Anyway, I’m a city girl and city girls walk places. I mean, we also have the subway and taxis and the ferry and zip cars, but, for the most part, if it’s under a mile and not separated by a body of water, I’m walking. Sometimes even if it’s 2 or 3 miles and I’m not in a rush. Occasionally 5 or 6 miles if I feel like taking a long walk home to Brooklyn.

Even New Yorkers that aren’t big into walking do it more than they think. Here are the basic NYC Walking Rules, as I’ve been able to determine them:

1. Walking 10 or 20 blocks is no big deal. (Equivalent to walking 1 or 2 blocks anywhere else.)

2. If it’s only 1 subway stop, we’re walking.

3. If it’s two avenues, F that. Cab it.

avenues vs blocks

It doesn’t even matter that 10 blocks is farther than 2 avenues.
Avenues are the worst.

4. (Personal rule) If I’m wearing heels, you’d better let me take a cab or I will ruin everyone’s night.

Anyway, the real reason I’m gaining weight is not because I’m married, as Daddy so politely suggested. It’s because I don’t walk as much now that I’m in the suburbs.

As such, I’ve tried turning Huntington into my own little metropolitan center, to the confusion of some most.

For example, I like to go to the library or Starbucks after work sometimes and walk home, at 11pm latest. Daddy doesn’t think I should be walking home so late at night. (Did I not used to live on my own in a slightly shady part of Brooklyn? Just checking.)

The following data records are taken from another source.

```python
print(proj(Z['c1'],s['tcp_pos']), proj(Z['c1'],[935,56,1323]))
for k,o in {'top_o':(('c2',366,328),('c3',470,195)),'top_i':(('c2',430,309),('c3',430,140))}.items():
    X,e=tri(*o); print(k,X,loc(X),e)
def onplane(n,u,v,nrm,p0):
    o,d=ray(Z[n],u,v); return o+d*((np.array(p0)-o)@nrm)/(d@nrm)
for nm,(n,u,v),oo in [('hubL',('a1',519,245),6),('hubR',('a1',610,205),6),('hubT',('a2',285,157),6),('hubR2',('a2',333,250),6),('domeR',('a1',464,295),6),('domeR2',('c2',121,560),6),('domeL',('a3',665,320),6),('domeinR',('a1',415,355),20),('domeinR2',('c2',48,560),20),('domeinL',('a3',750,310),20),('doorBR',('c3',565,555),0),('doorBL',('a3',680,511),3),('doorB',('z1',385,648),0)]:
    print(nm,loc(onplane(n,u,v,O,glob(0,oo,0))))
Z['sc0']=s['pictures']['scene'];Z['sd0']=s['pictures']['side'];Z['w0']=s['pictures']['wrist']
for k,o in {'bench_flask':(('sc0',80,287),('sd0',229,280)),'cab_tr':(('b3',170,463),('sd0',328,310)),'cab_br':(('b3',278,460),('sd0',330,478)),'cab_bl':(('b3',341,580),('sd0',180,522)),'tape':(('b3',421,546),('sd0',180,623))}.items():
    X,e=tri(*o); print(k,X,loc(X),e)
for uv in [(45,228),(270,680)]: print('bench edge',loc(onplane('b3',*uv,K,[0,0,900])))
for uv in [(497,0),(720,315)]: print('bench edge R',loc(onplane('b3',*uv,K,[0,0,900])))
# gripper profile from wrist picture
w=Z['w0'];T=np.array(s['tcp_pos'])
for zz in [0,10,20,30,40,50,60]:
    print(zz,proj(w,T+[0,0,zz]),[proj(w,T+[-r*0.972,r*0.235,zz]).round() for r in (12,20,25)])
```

And last week, when I actually went out in Huntington for my friends’ birthdays, everyone thought it was weird that I wanted to walk home, even though it was about 3.5 blocks. However, it was 4am, and that cab ride I ended up bumming from Adri was pretty sweet. Hey! We have cabs in Huntington! See? It’s metropolitan after all. Oh wait, but you can’t hail them, so it doesn’t count.

Anyway, I don’t think I’ll be transforming Huntington into a walking culture any time soon. And, let’s be honest, if NYC had ample parking, walking would cease and the median BMI would go up to Philadelphia levels. (No offense, Philly. If I’d said “Houston levels”, you’d know I was exaggerating.)